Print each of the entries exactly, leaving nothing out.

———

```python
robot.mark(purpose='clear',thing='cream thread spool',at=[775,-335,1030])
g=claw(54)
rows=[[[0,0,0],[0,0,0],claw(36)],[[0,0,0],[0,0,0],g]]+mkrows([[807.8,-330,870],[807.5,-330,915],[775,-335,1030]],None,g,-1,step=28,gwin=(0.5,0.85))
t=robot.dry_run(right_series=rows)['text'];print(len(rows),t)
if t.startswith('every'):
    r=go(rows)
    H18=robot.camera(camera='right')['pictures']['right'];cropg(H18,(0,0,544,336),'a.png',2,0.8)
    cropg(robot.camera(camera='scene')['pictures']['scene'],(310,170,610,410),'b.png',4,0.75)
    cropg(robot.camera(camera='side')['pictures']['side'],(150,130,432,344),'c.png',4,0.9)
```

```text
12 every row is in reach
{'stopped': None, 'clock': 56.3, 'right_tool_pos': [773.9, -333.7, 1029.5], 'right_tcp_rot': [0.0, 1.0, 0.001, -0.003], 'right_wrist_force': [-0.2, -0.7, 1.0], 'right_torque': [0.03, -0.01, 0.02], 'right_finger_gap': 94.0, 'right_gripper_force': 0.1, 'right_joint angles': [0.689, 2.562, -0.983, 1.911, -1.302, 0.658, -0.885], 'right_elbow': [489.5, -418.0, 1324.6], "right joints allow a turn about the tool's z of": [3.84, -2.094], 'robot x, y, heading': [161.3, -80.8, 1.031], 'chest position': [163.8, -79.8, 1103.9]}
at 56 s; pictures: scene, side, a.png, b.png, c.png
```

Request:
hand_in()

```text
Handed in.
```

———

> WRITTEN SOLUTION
```python
robot.mark(purpose='clear',thing='cream thread spool',at=[775,-335,1030])
g=claw(54)
rows=[[[0,0,0],[0,0,0],claw(36)],[[0,0,0],[0,0,0],g]]+mkrows([[807.8,-330,870],[807.5,-330,915],[775,-335,1030]],None,g,-1,step=28,gwin=(0.5,0.85))
t=robot.dry_run(right_series=rows)['text'];print(len(rows),t)
if t.startswith('every'):
    r=go(rows)
    H18=robot.camera(camera='right')['pictures']['right'];cropg(H18,(0,0,544,336),'a.png',2,0.8)
    cropg(robot.camera(camera='scene')['pictures']['scene'],(310,170,610,410),'b.png',4,0.75)
    cropg(robot.camera(camera='side')['pictures']['side'],(150,130,432,344),'c.png',4,0.9)
```

```text
12 every row is in reach
{'stopped': None, 'clock': 56.3, 'right_tool_pos': [773.9, -333.7, 1029.5], 'right_tcp_rot': [0.0, 1.0, 0.001, -0.003], 'right_wrist_force': [-0.2, -0.7, 1.0], 'right_torque': [0.03, -0.01, 0.02], 'right_finger_gap': 94.0, 'right_gripper_force': 0.1, 'right_joint angles': [0.689, 2.562, -0.983, 1.911, -1.302, 0.658, -0.885], 'right_elbow': [489.5, -418.0, 1324.6], "right joints allow a turn about the tool's z of": [3.84, -2.094], 'robot x, y, heading': [161.3, -80.8, 1.031], 'chest position': [163.8, -79.8, 1103.9]}
at 56 s; pictures: scene, side, a.png, b.png, c.png
```

Request:
hand_in()

```text
Handed in.
```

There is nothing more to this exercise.